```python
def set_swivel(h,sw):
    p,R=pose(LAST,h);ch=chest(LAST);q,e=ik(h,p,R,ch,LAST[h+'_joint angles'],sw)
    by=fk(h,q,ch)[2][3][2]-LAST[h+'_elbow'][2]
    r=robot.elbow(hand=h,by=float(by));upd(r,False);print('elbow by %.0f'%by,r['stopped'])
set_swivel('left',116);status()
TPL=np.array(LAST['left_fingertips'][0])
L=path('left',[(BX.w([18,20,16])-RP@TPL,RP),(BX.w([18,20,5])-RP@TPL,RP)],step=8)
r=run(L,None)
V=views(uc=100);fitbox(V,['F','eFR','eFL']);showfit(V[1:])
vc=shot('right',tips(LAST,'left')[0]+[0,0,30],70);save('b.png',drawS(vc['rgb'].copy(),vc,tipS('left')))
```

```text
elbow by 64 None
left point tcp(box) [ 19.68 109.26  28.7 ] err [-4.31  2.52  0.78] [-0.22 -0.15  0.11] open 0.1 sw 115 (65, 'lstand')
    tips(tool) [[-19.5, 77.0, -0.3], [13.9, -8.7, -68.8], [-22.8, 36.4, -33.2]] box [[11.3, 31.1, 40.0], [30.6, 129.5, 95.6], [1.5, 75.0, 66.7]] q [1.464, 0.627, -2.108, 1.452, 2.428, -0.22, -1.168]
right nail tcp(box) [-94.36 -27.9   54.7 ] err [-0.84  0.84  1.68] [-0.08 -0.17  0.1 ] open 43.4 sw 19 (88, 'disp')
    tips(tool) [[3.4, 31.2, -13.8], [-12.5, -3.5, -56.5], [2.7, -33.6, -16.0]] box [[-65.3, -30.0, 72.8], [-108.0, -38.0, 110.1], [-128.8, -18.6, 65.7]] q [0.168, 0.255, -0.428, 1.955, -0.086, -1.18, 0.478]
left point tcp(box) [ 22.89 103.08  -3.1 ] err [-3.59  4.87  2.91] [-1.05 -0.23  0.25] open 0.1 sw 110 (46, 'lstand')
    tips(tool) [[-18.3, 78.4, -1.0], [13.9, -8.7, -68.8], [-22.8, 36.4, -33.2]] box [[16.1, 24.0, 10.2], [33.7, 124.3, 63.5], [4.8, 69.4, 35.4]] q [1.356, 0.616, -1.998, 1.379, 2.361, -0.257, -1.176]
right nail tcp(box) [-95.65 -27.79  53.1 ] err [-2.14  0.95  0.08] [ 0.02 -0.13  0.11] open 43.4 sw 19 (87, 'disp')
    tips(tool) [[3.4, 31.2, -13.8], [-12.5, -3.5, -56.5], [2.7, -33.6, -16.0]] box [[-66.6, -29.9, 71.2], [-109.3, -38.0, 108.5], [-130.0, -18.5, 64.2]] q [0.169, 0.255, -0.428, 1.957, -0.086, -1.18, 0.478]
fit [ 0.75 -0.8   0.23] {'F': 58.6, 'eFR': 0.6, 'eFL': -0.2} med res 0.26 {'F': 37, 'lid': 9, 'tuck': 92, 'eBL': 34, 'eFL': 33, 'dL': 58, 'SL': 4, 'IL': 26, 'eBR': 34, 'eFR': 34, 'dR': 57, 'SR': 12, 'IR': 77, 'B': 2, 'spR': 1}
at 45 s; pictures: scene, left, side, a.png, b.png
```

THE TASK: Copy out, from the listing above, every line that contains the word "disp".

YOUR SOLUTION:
right nail tcp(box) [-94.36 -27.9   54.7 ] err [-0.84  0.84  1.68] [-0.08 -0.17  0.1 ] open 43.4 sw 19 (88, 'disp')
right nail tcp(box) [-95.65 -27.79  53.1 ] err [-2.14  0.95  0.08] [ 0.02 -0.13  0.11] open 43.4 sw 19 (87, 'disp')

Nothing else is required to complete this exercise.